Transparency gaps are closing. The lack of disclosure requirements for data center energy and water consumption is a policy gap that will eventually close. Companies building AI infrastructure today should assume that environmental reporting requirements are coming, and position accordingly.
The “efficiency” framing cuts both ways. If AI companies want to be measured on per-query efficiency, they should be prepared to disclose those numbers. Currently, most don’t. Google’s environmental report showed a 48% increase in greenhouse gas emissions since 2019, largely due to AI workloads. Transparency invites scrutiny.
Your AI vendor choices have environmental implications. Not all AI providers are equally efficient or equally powered by renewable energy. As environmental disclosure improves, these differences will become competitive differentiators. The questions you should be asking your AI vendors now: What’s your data center PUE (Power Usage Effectiveness)? What percentage of your power comes from renewable sources? What’s your water intensity per query?
The Deeper Issue
There’s a pattern in how AI leaders talk about externalities. Job displacement? AI will create new jobs. Environmental impact? Humans are inefficient too. Safety concerns? We’ll figure it out as we go.
Each of these responses shares a common structure: acknowledge the concern exists, then redirect responsibility elsewhere. The energy sector needs to decarbonize faster. Workers need to reskill. Governments need to regulate better. Meanwhile, the AI companies continue scaling.
Unfortunately, this is a familiar playbook across industries facing accountability for their impacts. But it’s worth noticing, and worth pushing back on, because the stakes keep rising.
Altman is right about one thing: the world probably does need to accelerate the transition to clean energy. But that’s an argument for all of us to make better choices, not an argument that AI companies get a pass on theirs.
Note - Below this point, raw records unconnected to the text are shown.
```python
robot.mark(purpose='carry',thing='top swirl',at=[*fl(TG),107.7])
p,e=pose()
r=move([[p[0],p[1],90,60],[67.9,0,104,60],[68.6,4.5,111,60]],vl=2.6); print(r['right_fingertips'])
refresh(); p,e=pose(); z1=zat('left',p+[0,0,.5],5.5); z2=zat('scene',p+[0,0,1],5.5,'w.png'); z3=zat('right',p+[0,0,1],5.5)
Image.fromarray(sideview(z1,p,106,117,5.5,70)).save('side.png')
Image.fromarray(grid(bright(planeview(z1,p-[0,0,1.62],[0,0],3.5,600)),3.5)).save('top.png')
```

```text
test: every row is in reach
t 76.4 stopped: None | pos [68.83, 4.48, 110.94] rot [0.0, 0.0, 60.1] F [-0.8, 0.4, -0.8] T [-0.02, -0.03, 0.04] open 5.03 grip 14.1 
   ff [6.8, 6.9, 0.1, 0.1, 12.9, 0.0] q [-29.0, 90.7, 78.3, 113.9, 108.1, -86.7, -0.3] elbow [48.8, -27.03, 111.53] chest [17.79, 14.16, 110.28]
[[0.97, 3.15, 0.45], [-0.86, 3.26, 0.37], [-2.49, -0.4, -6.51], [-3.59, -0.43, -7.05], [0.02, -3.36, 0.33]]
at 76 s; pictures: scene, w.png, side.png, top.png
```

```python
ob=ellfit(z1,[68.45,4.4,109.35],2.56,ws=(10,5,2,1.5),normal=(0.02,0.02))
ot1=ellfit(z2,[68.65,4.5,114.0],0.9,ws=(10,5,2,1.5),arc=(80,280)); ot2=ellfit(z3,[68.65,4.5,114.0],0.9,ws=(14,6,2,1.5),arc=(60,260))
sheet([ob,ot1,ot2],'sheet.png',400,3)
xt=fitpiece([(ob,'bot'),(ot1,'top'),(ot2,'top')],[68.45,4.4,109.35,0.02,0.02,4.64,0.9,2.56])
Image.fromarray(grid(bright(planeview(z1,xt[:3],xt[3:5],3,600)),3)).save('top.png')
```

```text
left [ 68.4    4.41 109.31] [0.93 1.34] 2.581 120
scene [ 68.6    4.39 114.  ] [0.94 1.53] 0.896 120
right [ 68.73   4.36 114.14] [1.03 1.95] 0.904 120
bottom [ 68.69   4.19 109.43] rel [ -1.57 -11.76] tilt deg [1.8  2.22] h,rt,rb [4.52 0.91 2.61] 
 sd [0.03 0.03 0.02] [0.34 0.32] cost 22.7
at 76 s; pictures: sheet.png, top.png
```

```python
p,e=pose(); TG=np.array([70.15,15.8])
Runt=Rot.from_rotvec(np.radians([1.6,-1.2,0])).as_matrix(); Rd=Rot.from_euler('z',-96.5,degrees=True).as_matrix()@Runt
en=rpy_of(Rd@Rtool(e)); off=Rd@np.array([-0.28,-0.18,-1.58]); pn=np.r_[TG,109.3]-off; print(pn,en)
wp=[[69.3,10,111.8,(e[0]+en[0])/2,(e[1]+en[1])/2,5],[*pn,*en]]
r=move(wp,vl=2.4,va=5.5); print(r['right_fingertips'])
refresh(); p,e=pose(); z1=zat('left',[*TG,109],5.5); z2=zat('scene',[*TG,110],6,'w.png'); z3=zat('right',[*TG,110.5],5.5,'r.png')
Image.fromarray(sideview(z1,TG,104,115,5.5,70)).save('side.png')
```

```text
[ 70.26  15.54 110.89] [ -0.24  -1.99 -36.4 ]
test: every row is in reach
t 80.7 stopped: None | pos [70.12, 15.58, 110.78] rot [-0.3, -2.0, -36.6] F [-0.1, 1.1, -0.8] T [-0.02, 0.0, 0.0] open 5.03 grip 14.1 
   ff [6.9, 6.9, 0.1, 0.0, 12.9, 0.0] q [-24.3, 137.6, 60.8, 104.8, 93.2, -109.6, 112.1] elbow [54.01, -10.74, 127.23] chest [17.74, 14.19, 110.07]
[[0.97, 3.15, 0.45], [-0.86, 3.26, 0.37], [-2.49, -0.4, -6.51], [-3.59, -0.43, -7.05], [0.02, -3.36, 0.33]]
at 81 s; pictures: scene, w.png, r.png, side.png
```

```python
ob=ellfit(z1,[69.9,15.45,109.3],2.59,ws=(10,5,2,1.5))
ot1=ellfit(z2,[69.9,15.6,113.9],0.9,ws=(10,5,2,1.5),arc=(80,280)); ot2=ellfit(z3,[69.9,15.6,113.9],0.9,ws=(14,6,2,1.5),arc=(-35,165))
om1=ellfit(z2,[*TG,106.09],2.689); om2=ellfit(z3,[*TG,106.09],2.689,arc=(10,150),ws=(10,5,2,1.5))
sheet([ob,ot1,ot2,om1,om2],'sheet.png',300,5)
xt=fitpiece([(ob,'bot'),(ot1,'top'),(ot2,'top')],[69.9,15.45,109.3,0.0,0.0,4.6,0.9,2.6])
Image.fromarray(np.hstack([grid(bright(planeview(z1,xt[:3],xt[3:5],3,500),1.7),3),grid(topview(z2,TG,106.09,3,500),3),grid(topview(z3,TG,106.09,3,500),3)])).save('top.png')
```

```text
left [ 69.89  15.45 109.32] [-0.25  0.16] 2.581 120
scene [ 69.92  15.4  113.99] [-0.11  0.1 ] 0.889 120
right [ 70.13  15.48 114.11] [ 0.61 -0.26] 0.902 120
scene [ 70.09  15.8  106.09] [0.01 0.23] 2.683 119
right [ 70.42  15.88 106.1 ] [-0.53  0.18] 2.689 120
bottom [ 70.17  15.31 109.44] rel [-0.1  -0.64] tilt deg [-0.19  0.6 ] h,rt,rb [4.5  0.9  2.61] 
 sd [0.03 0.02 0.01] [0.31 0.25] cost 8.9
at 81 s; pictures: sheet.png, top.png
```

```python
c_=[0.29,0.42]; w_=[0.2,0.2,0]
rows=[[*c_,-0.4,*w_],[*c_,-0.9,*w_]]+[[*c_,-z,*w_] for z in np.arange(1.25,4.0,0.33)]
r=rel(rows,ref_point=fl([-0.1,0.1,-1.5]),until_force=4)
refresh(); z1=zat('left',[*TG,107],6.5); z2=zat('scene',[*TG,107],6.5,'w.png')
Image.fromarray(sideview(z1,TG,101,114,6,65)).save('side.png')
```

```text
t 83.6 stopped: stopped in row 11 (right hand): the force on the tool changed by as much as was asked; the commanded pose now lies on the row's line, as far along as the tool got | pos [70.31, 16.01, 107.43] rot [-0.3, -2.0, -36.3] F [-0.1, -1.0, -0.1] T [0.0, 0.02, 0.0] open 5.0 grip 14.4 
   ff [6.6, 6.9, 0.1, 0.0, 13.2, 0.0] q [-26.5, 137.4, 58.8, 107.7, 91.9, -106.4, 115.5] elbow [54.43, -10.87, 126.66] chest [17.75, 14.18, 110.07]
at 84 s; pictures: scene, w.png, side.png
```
Someone on Reddit responded to Altman’s comments with: “Sam watches the Terminator movies and roots for the Terminators.” Maybe a little harsh, but when you defend your product by explaining how inefficient humans are, you might want to think about how that sounds.
Ethicore Advisors Author’s Note
What stuck with me wasn’t the energy math; it was “science and whatever.” That throwaway phrase captures something about how casually Altman treats the accumulated knowledge and effort of human civilization. It’s all just inputs to him. Training data for the next model. Resources consumed on the way to something better.
I’ve spent thirty years in marketing, and I’ve watched a lot of executives defend indefensible positions. The tell is always when they start comparing their product to something sacred (like family, health, or human potential) as if the comparison itself grants legitimacy. The moment you hear “it takes a lot of energy to train a human,” you’re not listening to an argument anymore. You’re listening to someone who’s forgotten what humans are for.